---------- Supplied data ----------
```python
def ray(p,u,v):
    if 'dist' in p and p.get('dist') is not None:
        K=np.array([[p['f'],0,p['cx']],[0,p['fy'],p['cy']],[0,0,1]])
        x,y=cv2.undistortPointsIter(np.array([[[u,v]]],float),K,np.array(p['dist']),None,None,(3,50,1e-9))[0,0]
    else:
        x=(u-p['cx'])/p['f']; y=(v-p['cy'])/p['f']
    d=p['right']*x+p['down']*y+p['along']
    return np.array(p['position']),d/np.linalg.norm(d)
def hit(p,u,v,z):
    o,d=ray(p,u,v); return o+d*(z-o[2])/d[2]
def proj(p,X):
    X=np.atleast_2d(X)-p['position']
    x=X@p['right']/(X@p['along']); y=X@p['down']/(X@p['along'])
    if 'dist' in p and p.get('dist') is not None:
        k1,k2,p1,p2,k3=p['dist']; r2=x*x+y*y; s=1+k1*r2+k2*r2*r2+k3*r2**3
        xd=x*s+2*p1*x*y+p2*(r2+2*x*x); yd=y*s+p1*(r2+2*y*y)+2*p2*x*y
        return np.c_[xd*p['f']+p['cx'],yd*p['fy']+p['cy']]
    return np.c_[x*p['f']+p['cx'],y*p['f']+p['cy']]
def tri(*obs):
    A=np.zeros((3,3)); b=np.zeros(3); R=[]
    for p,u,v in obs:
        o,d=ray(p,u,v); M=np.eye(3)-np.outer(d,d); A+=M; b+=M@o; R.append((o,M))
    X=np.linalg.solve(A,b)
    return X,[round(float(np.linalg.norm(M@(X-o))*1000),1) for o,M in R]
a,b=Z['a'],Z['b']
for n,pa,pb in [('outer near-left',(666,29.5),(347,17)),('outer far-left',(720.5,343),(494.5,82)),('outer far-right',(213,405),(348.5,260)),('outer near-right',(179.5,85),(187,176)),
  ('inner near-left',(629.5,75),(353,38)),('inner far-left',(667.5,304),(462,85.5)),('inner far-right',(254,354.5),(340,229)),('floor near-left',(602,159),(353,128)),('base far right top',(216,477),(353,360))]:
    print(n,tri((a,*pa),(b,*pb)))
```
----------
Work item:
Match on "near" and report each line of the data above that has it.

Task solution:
for n,pa,pb in [('outer near-left',(666,29.5),(347,17)),('outer far-left',(720.5,343),(494.5,82)),('outer far-right',(213,405),(348.5,260)),('outer near-right',(179.5,85),(187,176)),
  ('inner near-left',(629.5,75),(353,38)),('inner far-left',(667.5,304),(462,85.5)),('inner far-right',(254,354.5),(340,229)),('floor near-left',(602,159),(353,128)),('base far right top',(216,477),(353,360))]:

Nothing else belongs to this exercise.